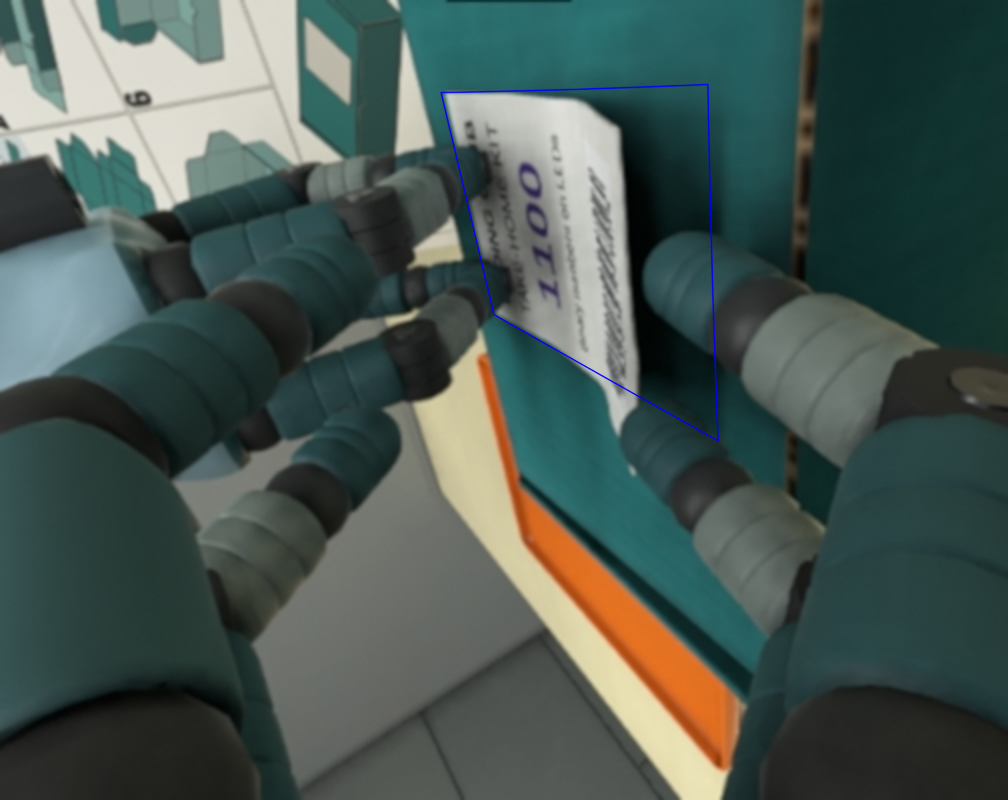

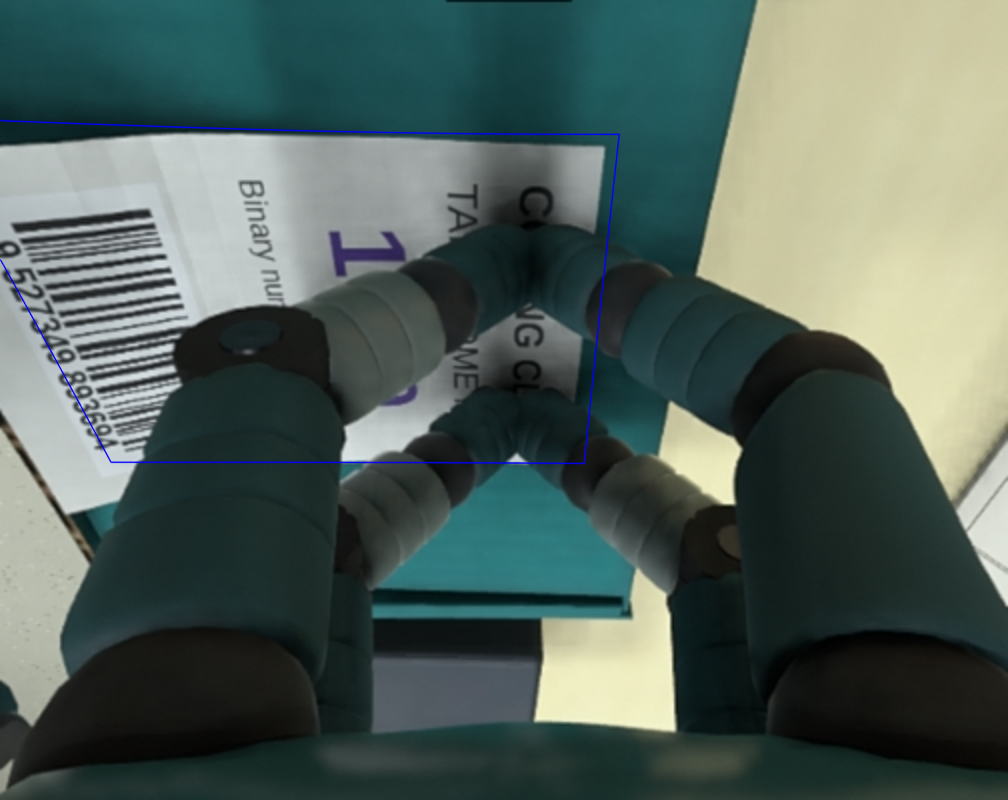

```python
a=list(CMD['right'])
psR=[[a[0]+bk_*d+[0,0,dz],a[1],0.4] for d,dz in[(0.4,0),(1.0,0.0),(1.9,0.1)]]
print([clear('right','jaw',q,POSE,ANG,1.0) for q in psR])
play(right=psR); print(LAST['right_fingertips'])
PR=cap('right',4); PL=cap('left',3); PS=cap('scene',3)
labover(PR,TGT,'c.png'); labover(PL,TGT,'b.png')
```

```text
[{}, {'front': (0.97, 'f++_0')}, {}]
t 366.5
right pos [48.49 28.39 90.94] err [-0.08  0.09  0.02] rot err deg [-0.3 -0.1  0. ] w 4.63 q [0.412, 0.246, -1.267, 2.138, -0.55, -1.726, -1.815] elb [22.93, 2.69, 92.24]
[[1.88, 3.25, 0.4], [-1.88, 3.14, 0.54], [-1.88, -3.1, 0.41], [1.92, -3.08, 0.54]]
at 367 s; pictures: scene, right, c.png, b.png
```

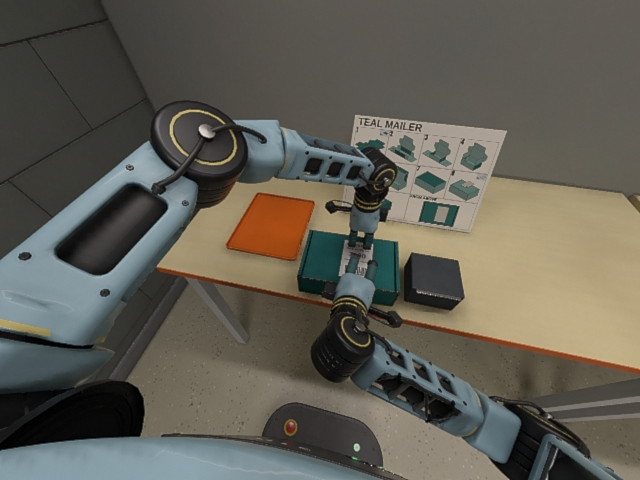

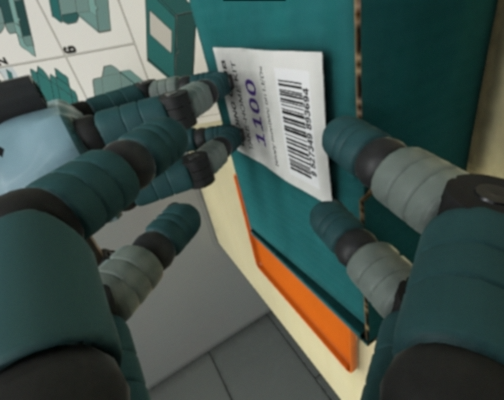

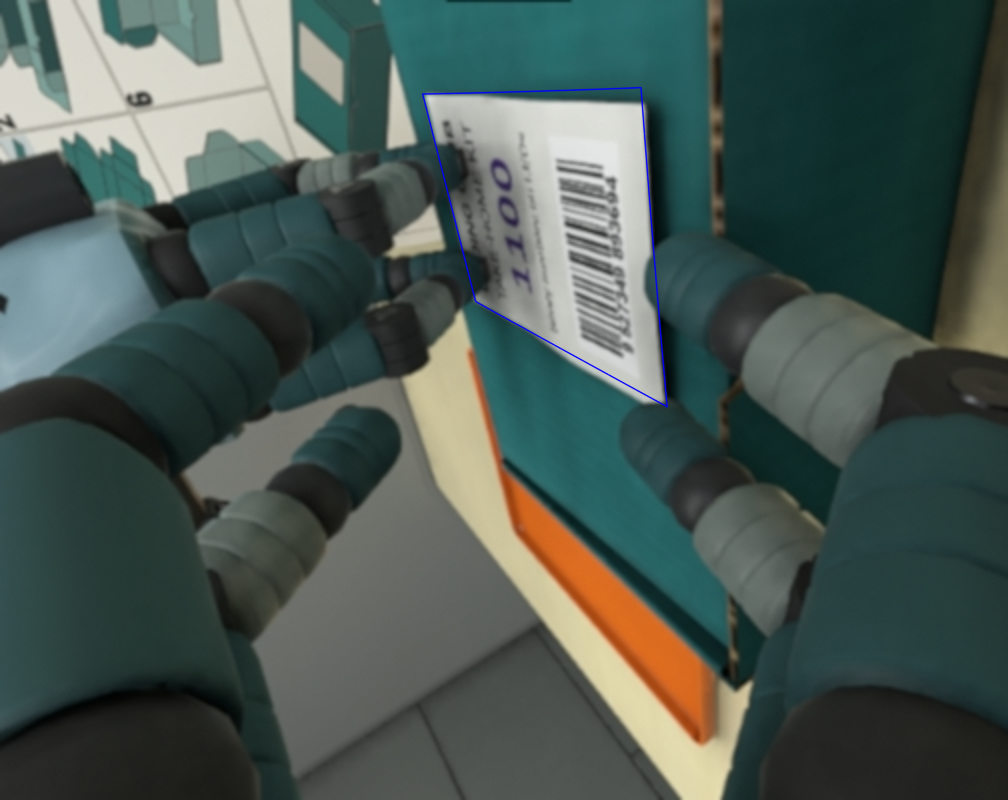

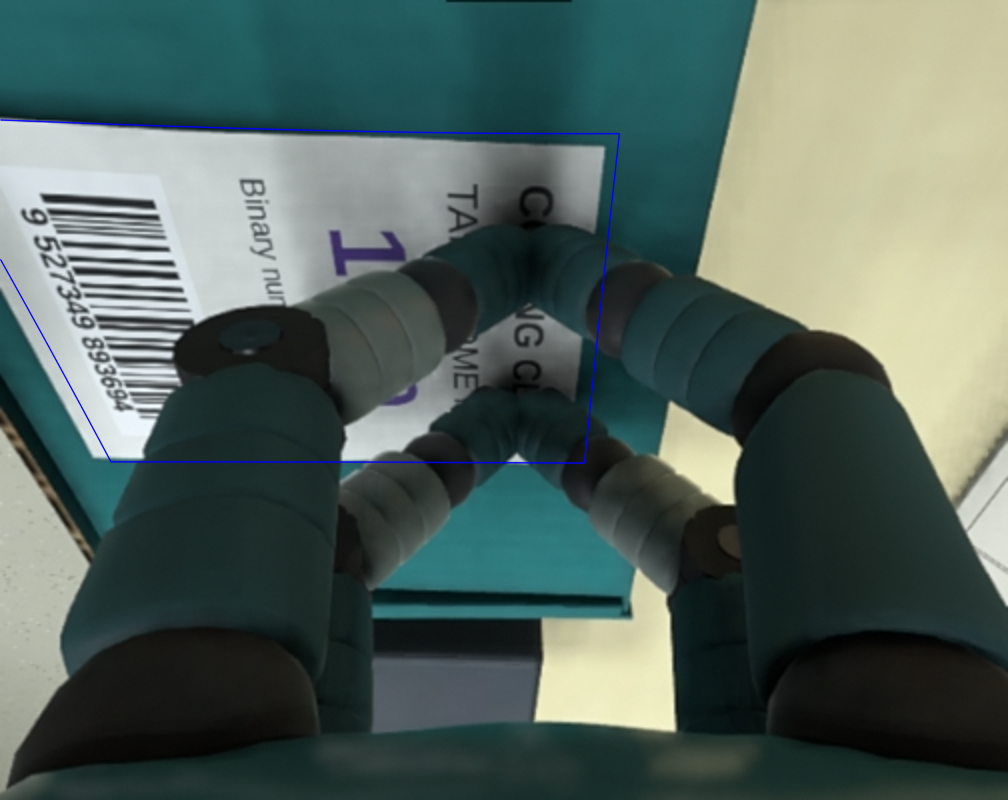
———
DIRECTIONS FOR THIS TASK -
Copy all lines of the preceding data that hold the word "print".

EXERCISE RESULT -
print([clear('right','jaw',q,POSE,ANG,1.0) for q in psR])
play(right=psR); print(LAST['right_fingertips'])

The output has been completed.